W ramach 10. kolejki PlusLigi na Torwarze VERVA Warszawa ORLEN Paliwa podjęła Trefl Gdańsk. Mimo pewnej wygranej podopiecznych Andrei Anastasiego, walka w poszczególnych setach była wyrównana. Rozgrywający drużyny z Gdańska, Marcin Janusz, w rozmowie z naszą reporterką skomentował to spotkanie.
Aneta Horbowicz: Bardzo dobrze weszliście w spotkanie, mimo wyniku 3:0, te sety były jednak bardzo wyrównane.
Marcin Janusz: Wynik był równy, ale nasza gra w przekroju całego spotkania nie była równa. Dużo było takiego „rwania” i poziomem na pewno nie dobiliśmy do tego, co prezentujemy przez większość tego sezonu, dlatego jednak pozostaje trochę żalu. Nie byliśmy faworytem, ale jak najbardziej punkty były do zdobycia. Trochę naszej słabszej gry, trochę w końcówkach Warszawa pokazała klasę, więc gratulacje dla nich, a my skupiamy się na meczu z Suwałkami.
A.H.: Liczyliście, że inaczej potoczy się to spotkanie?

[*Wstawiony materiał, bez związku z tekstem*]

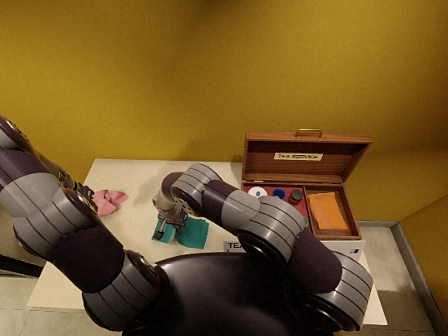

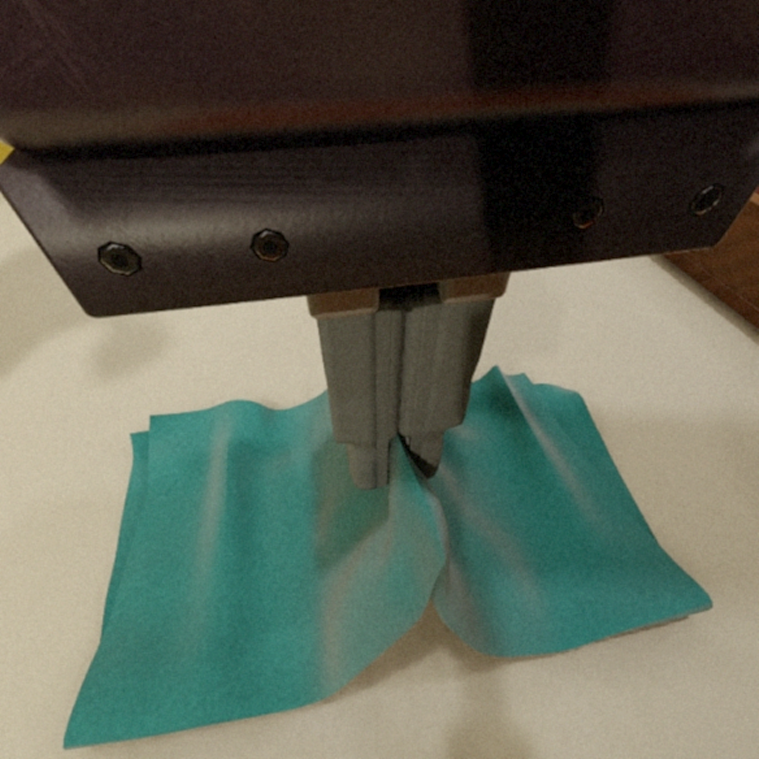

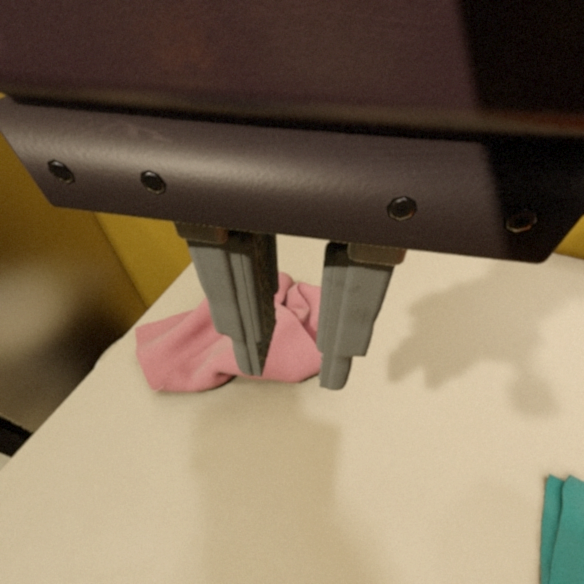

M.J.: Liczyliśmy na punkty, bo od początku sezonu pokazywaliśmy, że jesteśmy w stanie walczyć z każdym i wygrywać z każdym. Zdawaliśmy sobie sprawę, że Warszawa to drużyna, która będzie bić się o medale w tym roku. Nam pasuje ten układ, w którym nie jesteśmy faworytem i gdzie gramy na luzie. Niestety dzisiaj trochę nam się nie kleiło. Oddawaliśmy przewagę w prosty sposób, musimy wyciągnąć z tego wnioski.
A.H.: W końcówkach setów było nerwowo, były decyzje sędziów, z którymi mogliście się nie zgodzić. Czy to w jakiś sposób Was zdekoncentrowało?

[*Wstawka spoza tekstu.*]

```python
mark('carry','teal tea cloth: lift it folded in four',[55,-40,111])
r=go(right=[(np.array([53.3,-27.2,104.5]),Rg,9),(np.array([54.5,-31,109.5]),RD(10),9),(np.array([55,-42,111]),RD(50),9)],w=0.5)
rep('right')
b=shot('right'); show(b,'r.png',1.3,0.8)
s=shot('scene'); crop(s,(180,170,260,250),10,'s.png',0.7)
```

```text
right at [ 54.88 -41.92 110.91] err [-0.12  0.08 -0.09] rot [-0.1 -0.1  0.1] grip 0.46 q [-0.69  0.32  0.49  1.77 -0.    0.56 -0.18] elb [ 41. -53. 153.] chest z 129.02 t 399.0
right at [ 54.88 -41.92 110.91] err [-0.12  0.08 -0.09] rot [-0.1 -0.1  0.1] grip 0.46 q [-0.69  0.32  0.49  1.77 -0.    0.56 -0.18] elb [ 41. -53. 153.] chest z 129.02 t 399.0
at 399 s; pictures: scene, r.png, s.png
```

M.J.: Z naszej strony uważaliśmy, że sędzia mógł podjąć inne decyzje w tych końcówkach, trochę mieliśmy pretensji, ale jestem daleki od tego, żeby powiedzieć, że to jakkolwiek zaważyło o wyniku. Mieliśmy piłkę po swojej stronie, swoje okazje, których nie wykorzystaliśmy. Wpływa to w pewien sposób na grę, ale jeśli chcemy być drużyną, która bije się o play-offy i coś osiąga w tym sezonie, to takie rzeczy nie mogą nas dekoncentrować.

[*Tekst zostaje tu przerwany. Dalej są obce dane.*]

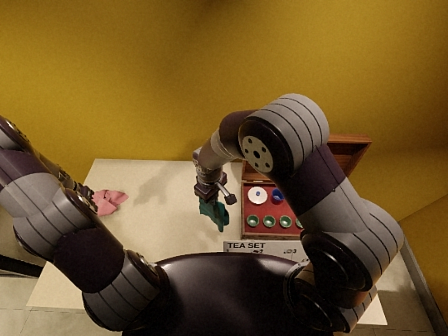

A.H.: Jeszcze odnośnie samej Waszej drużyny. Jesteście młodym, żywiołowym teamem, widać u Was uśmiechy i radość na boisku. Sam trener Winiarski też debiutuje w samodzielnym prowadzeniu drużyny w PlusLidze.
M.J.: W drużynie czujemy się świetnie, co też widać. Na boisku i poza nim jest super atmosfera, co też przekłada się na naszą grę. Dużo było eksperymentów tak naprawdę: nowy trener, który pierwszy rok jest pierwszym trenerem i odpowiada za wszystko, kilku zawodników jak Pablo Crer, który nigdy nie grał w PlusLidze, więc nie wiadomo było czego się spodziewać, Paweł Halaba, dla którego to pierwszy poważny sezon w lidze, więc było kilka niewiadomych. Póki co pokazujemy, że ten projekt się udał i został dobrze zbudowany. Ja liczę na to, że będziemy grać dobrze do końca, a co się uda wygrać w tym sezonie, to już zobaczymy. Ciężko powiedzieć na co tak naprawdę nas ostatecznie stać. Myślę, że sprawiamy radość kibicom, fajnie się nas ogląda. Wygrywamy, wszystko idzie w dobrym kierunku i mam nadzieję, że uda się to utrzymać.
Po spotkaniu w Warszawie podopieczni trenera Winiarskiego zajmują 5 miejsce w tabeli z dorobkiem 19 punktów. Kolejne spotkanie Trefl Gdańsk rozegra z MKS Ślepskiem Suwałki. Mecz już we wtorek 17 grudnia o 17:30.